I am not saying this happened in this case but I think ppl need to look more deeply on what occurred and not close the case after one admission

leomama81 · 08/10/2019 16:00

God, people are being harsh to OP! She is 37 weeks pregnant in case anyone missed that part, and dealing with a hell of a lot. Raising your voice in the sense of getting a bit impassioned/frustrated/emotional is not the same as "shouting at" someone. Not saying it is ideal but I very much doubt all the posters on here have never got a bit frustrated in an argument.

Rainbowhairdontcare · 08/10/2019 16:12

Thank you! @leomama81 you've put my position by across a lot better than I could ever have.

Was it ideal? obviously not. I had already cried in my car earlier that day. Can he help in any practical way? Not really. Obviously I'd be on a shorter fuse than usual. I had been crying at home.

My DM wasn't much help either and she just made things worse.

I'm not sleeping at the moment either and I have fears of an impending labour when the first one almost killed me. I'm naturally going to get more frustrated a lot quicker than under normal circumstances.

OP posts:
Juells · 08/10/2019 16:20

Blimey, I think I'd be getting a divorce before buying a house with him. He sounds like a weight around your neck.

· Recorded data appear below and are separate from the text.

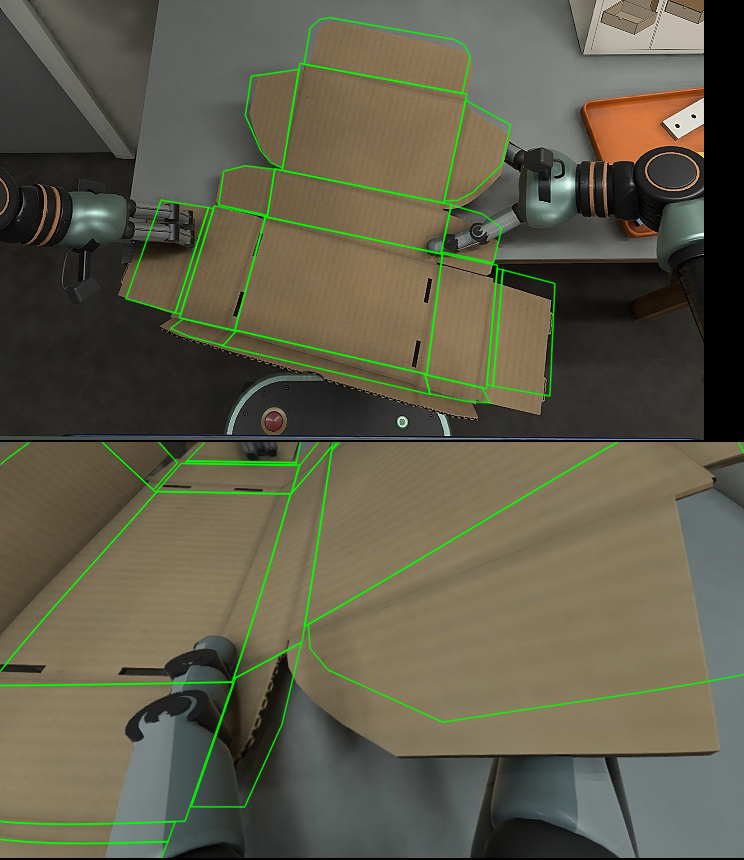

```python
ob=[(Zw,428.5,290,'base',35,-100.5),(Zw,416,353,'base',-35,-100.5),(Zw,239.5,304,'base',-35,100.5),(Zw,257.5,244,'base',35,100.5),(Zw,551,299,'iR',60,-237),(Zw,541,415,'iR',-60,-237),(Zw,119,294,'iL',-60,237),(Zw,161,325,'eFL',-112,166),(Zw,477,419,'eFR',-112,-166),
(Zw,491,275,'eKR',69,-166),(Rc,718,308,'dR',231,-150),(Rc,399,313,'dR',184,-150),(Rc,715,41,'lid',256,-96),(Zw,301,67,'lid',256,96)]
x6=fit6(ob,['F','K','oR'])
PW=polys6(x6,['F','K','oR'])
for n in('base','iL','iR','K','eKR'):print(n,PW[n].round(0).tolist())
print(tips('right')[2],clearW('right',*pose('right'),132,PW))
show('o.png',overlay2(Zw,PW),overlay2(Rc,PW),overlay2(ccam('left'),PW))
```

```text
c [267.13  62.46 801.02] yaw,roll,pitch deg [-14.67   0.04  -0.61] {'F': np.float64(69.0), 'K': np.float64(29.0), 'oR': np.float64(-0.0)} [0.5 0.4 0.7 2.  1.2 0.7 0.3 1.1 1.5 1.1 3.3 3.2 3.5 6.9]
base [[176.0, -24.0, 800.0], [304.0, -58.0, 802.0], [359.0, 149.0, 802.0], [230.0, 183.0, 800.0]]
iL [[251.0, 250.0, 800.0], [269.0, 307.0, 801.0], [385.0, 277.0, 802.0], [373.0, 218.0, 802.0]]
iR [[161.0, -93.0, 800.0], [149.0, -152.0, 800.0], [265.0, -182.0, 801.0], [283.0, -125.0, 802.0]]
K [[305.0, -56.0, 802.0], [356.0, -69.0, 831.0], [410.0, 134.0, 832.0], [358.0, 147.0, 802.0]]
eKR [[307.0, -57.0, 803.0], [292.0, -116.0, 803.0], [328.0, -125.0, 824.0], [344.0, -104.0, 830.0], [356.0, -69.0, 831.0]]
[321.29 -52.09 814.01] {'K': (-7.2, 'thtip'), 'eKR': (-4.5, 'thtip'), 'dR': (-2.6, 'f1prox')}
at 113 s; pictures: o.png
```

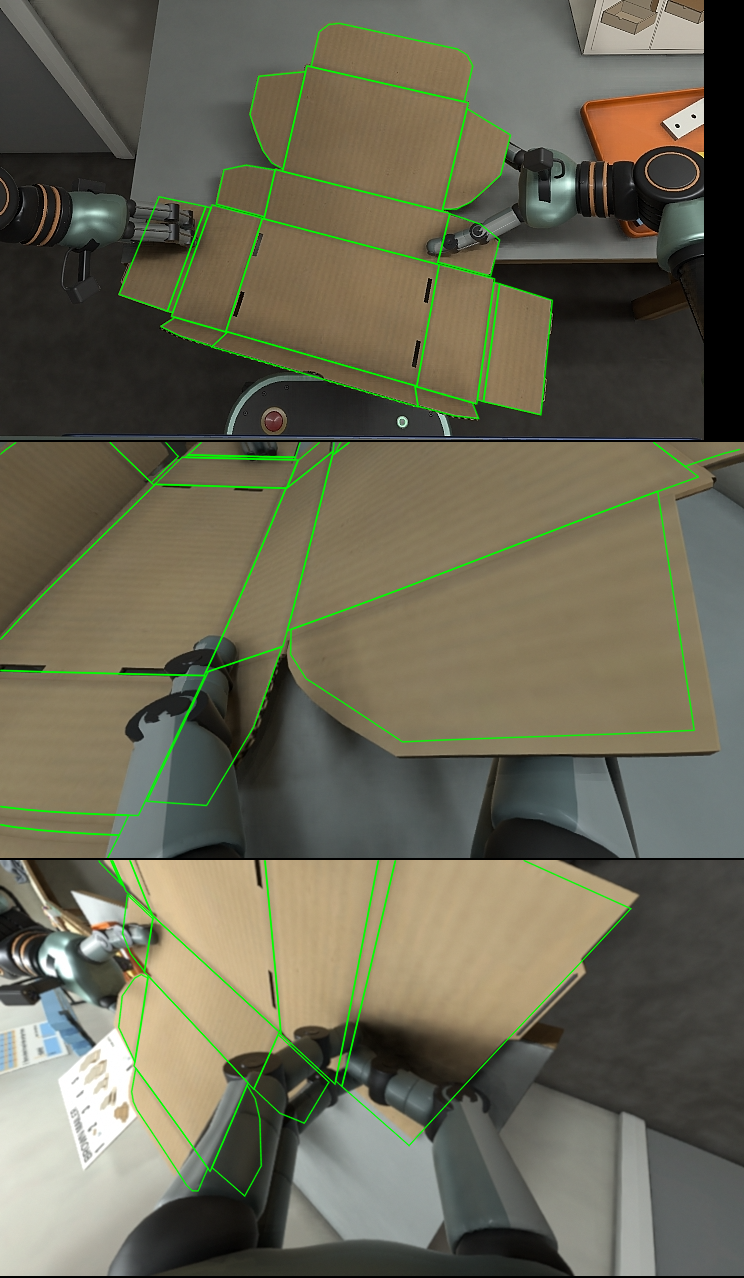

You're doing all the work, your family is providing the money, you're doing the organising, you're 37 weeks pregnant, I'd have been doing plenty of raising my voice and I don't even have anger issues. Some posters must lead idyllic lives with perfect partners.

Coffeeandchocolate9 · 08/10/2019 16:23

You sound like you resent him for an awful lot of things, all money-related.

The person who raises their voice is never entitled to the other person doing the labour of calming them down or giving them tea and sympathy.

I'm really sorry that you're having a stressful time of it, and also that you suffer anxiety, but I don't think you're in the right to apportion any blame on your partner. In fact I think you owe him an apology.

AlexaAmbidextra · 08/10/2019 16:24

That didn't calm me down at all and had to deal with it the best way possible and then explained to him to please just distract me, that that will have much better results.

So when do you think you’ll start to take responsibility for your own behaviour?

Juells · 08/10/2019 16:27

She raised her voice. She didn't commit a capital crime. If someone keeps niggling and niggling and arguing it's very trying.

TBH, OP, you shouldn't have bothered even discussing it with him. If you're doing all the organising, then make the decisions as well without needing his agreement. You didn't need his permission to send the email, I don't understand why it was even an issue.